Introduction

This resource serves as a supplement to narrative and messaging findings conducted in 2023 to help build a broader supportive audience for guaranteed income (GI). These findings show how to engage a wider range of stakeholders by 1.) identifying groups that could be supportive or persuaded and 2.) crafting the messages and messengers that would prove most effective.

Summary of Statistical Findings

Polling in 2023 from Economic Security Project (ESP) and Mayors for a Guaranteed Income (MGI) shows that a majority of Americans support GI.  ESP research finds that 56% of voters are supportive of a GI and MGI research finds that 64% of voters are supportive of a GI.

ESP polling shows pockets of support across party lines for GI including key voting blocs:  

  • Strong support from Democrats at 75%. 
  • A majority of Independents support GI (53%) with Independents under 50 years of age showing strong support, at 70%.
  • Some Republicans show openings for support, with Republicans under 50 years of age showing support at 54%, and non-college Republicans showing support at 48%.
  • Strong support from Black voters at 83%.
  • Strong support from Latino voters at 74%.
Narrative

Narrative Architecture

Communications should center on human storytellers who have participated in or observed the benefits of GI and can give tangible examples. In addition to participants, strong storytellers could be employers, childcare providers, physicians, etc. who can attest to the impact of GI they have seen. This reinforces the who of GI. It’s not “program participants,” it is families, grandparents, people facing medical crises, business owners, etc. A values-based message about human impact can persuade an audience; whereas leading with the policy construct, program eligibility description, or data alone will not draw in new support. Tapping into these universal feelings of economic precarity, caring for loved ones, or a desire to improve one’s life helps audiences understand and support GI.

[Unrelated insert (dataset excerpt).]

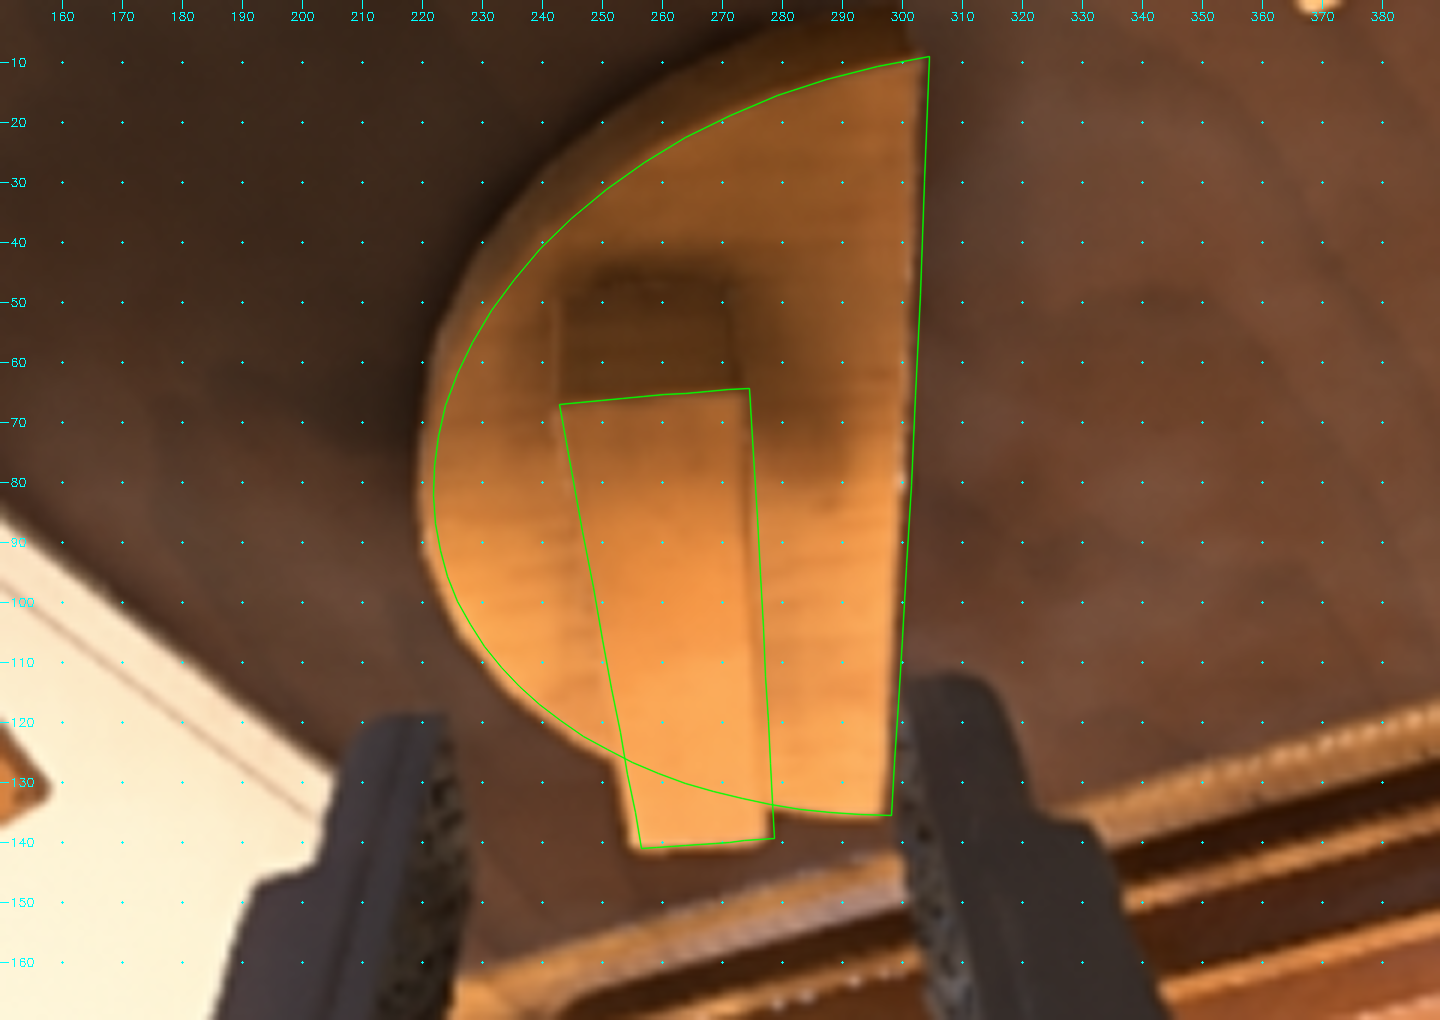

Tips for Building Narratives:

  • Be specific about the impact. GI helped families fix a water heater, pay off a credit card bill from the pandemic, cover the cost of surgery, or, care for elderly family members.
  • The GI program itself is not the story–its impact on specific people and communities is.
  • Pairing stories with data creatives effective communications. Buttress personal narratives with key data points around economic stability and broader community benefits.
  • Platform additional strong messengers, like non-participant validators who can speak to the benefits of GI for broader community outcomes.
  • The strongest stories are local–they are about people and issues in your community and state.  

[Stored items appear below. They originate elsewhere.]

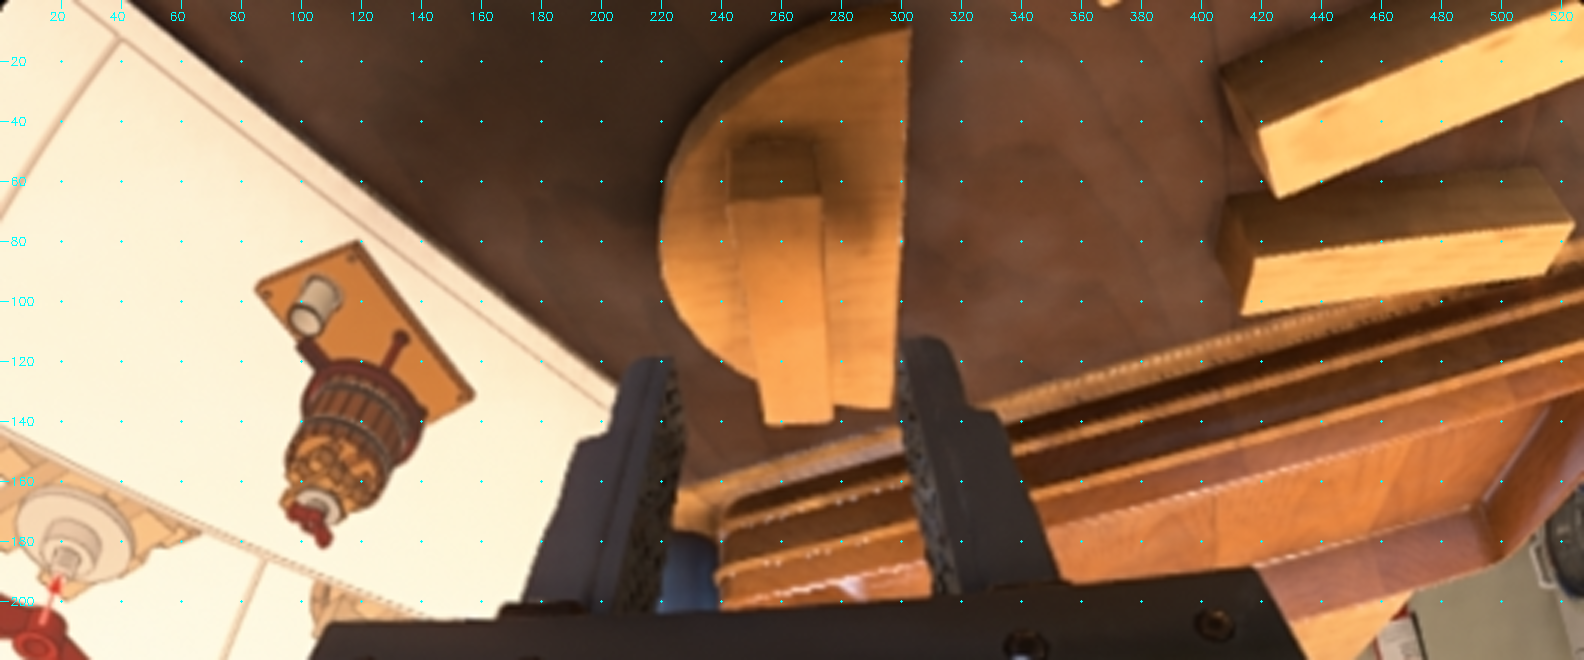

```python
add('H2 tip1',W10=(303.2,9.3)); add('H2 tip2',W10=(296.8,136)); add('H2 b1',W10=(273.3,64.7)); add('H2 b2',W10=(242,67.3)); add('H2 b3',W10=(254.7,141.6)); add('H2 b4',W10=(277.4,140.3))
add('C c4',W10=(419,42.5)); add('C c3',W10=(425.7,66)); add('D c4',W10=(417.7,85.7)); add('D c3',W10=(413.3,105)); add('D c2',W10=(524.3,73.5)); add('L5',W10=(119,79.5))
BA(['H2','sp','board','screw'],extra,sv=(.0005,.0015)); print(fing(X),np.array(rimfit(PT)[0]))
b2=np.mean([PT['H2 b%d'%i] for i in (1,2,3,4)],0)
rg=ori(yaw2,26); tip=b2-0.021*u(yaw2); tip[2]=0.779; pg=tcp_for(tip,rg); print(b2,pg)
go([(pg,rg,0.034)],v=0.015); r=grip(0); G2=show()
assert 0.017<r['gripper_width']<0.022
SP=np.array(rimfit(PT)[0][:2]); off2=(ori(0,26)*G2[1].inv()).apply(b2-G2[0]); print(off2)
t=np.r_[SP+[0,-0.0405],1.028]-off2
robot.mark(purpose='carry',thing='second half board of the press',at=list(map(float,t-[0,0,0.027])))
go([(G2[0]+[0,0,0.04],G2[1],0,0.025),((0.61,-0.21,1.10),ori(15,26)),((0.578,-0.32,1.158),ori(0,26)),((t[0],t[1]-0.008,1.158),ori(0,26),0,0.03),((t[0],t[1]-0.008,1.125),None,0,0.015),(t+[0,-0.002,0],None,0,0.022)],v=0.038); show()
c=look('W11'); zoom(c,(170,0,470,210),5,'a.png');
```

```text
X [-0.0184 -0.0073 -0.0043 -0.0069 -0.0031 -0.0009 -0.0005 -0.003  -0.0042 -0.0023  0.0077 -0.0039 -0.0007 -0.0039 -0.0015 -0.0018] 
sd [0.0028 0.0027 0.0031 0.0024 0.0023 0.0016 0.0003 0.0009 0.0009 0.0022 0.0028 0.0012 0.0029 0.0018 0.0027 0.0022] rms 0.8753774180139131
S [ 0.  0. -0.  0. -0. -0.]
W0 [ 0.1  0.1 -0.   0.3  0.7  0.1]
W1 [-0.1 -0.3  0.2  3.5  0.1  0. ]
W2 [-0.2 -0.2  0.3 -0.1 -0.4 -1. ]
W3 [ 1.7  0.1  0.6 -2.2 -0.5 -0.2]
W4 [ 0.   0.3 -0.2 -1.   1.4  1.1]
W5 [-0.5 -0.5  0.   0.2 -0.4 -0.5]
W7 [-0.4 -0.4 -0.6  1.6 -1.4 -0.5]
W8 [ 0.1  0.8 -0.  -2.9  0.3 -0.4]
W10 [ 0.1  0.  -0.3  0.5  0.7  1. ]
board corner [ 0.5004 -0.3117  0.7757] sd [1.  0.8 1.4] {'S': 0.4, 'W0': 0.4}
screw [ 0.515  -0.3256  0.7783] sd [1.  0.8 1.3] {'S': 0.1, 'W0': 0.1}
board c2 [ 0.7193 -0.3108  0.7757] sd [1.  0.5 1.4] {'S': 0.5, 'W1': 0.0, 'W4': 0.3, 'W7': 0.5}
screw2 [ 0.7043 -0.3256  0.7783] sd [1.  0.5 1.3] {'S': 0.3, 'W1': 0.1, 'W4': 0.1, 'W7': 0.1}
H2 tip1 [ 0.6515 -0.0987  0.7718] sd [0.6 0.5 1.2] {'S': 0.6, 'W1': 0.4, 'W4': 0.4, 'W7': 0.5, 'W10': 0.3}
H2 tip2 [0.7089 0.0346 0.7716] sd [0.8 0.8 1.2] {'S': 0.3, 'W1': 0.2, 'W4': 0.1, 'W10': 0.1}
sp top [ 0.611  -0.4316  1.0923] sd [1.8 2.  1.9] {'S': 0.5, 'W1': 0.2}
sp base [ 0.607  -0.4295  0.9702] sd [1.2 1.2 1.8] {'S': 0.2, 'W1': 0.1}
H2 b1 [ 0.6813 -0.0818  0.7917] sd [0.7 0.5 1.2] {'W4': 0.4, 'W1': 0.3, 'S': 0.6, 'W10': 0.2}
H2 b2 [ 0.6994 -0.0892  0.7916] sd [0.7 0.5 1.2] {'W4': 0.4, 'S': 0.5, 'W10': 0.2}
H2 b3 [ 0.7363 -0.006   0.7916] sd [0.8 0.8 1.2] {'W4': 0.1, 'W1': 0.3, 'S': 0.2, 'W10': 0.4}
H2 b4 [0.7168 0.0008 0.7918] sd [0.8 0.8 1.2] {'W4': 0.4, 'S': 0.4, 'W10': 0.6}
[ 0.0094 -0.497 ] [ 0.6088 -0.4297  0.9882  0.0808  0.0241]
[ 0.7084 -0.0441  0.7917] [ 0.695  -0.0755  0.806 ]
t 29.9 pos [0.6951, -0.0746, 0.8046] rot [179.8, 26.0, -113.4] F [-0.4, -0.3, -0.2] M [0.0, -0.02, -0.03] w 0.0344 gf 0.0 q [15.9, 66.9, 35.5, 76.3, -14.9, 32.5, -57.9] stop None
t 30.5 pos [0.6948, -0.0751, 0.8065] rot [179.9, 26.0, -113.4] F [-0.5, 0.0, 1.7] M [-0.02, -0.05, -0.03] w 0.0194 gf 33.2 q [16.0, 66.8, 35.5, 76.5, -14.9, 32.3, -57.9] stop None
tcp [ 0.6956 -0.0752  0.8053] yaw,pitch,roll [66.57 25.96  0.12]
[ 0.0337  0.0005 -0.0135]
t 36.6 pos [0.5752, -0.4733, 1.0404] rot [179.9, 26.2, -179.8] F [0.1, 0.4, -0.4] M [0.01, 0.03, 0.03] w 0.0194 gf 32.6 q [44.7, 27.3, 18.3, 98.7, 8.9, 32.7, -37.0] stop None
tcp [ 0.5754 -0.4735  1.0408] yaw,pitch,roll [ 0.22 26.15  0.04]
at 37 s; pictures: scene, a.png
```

“An effective communications strategy will be hyperlocal.” 

Messaging

Messaging Guidance

An effective communications strategy will be hyperlocal and take each state, city, and unique audience into consideration. Ultimately, there is no one-size-fits-all communication strategy for GI.

Defining Guaranteed Income

To the broader American public, GI is still largely undefined and can be understood in diverse ways. There isn’t shared clarity around the who, what, and where of GI.  Communications are critical to ensure GI/anti-GI sentiment isn’t exclusively partisan and can speak to families across the aisle.

  • Define guaranteed income for the public before it is defined by a politically motivated opposition.
  • The term “guaranteed income” engenders the most support for cash policies.
  • “Guaranteed income” as a frame performs far better in research than “income floor,” “basic income,” “universal basic income,” or language around adjacent concepts, such as “unrestricted cash,” or “anti-poverty program.”

Values-Based Messaging That Resonates

Families Experience a Shared Sense of Economic Precarity and Lack of Economic Mobility

  • While families struggle to afford necessities, GI supports people to meet their needs.
  • While family finances feel unpredictable and costs are rising, GI helps combat instability and steadies our families.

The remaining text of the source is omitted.